Tyana Grundig, Greg Sadler and Asha Tomlinson report for CBC’s Marketplace (see below) that the last decade has seen recall after recall of tainted romaine lettuce coming into Canada from the United States. At least seven people have died, and hundreds have been sickened or hospitalized in both countries.
Toddler Lucas Parker was one of them.
In the fall of 2018, his parents, Nathan Parker and Karla Terry of Richmond, B.C., took Lucas and his siblings to Disneyland, their first trip outside Canada. But what they couldn’t know at the time was that a few bites of romaine salad Lucas ate one night at a small California roadside restaurant would change their lives forever.
Soon after that dinner, an outbreak of E. coli O157: H7 contamination spread across both Canada and the United States — eventually leaving 35 people hospitalized.
Like most people who get sick from this strain of E. coli, Lucas, then two years old, didn’t show symptoms right away. When he started feeling unwell, the family headed out for the long drive home. By the time he was in a Canadian hospital, the E. coli had shut down one of his kidneys and led to two brain injuries. There are no current treatments for E. coli that can help alleviate infections or prevent complications.
Lucas can no longer walk, talk or see.
“Lucas was just a beaming ray of light … he was a caring person … a cheeky boy, a loving brother,” said his father, Nathan Parker. “I remember him in the hospital waking up out of a coma and looking around, just lost, not talking, not walking, not moving much.
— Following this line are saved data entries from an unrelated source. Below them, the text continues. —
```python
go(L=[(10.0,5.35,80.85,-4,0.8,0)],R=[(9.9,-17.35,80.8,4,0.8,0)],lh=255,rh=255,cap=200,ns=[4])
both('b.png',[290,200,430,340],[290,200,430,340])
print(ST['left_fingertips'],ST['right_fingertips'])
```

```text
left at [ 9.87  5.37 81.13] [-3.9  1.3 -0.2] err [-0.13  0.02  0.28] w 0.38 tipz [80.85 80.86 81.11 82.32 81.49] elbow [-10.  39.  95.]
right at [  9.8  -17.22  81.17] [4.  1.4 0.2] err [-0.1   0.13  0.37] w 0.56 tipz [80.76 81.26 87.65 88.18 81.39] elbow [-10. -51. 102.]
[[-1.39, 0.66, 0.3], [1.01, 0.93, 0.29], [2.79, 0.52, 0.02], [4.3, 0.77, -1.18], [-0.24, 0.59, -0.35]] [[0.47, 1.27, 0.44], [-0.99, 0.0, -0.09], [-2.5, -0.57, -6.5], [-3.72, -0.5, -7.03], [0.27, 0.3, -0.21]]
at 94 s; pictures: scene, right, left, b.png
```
Such a brain injury that his brain was so swollen that there was no comfort, there was nothing. It was just hell.”
Bill Marler, an American lawyer and food-safety advocate who has been fighting for food safety for almost 30 years, represents Lucas and his parents. Marler has filed suit on behalf of the family against the restaurant where they ate, as well as the farm and suppliers of the lettuce; the case is currently in the discovery phase in a court system slowed down because of the COVID-19 pandemic.
Lucas, “is the most devastatingly injured human who has survived a food-borne illness outbreak — ever,” said Marler. “The fact that he survived at all and his parents care for him as gently and as caringly as they do is a testament to them.”
Young children and older adults are most at risk of developing serious complications from E. coli O157: H7 contamination. While most people simply experience an upset stomach, some develop life-threatening symptoms, including stroke, kidney failure and seizures — and some die.
Between 2009 and 2018, the U.S. Food and Drug Administration (FDA) and Centers for Disease Control and Prevention (CDC) say they identified 40 food-borne outbreaks of infections from this strain of E. coli in the U.S. with a confirmed or suspected link to leafy greens.
Marler says he believes cows — and a society that values convenient, bagged lettuce — are to blame.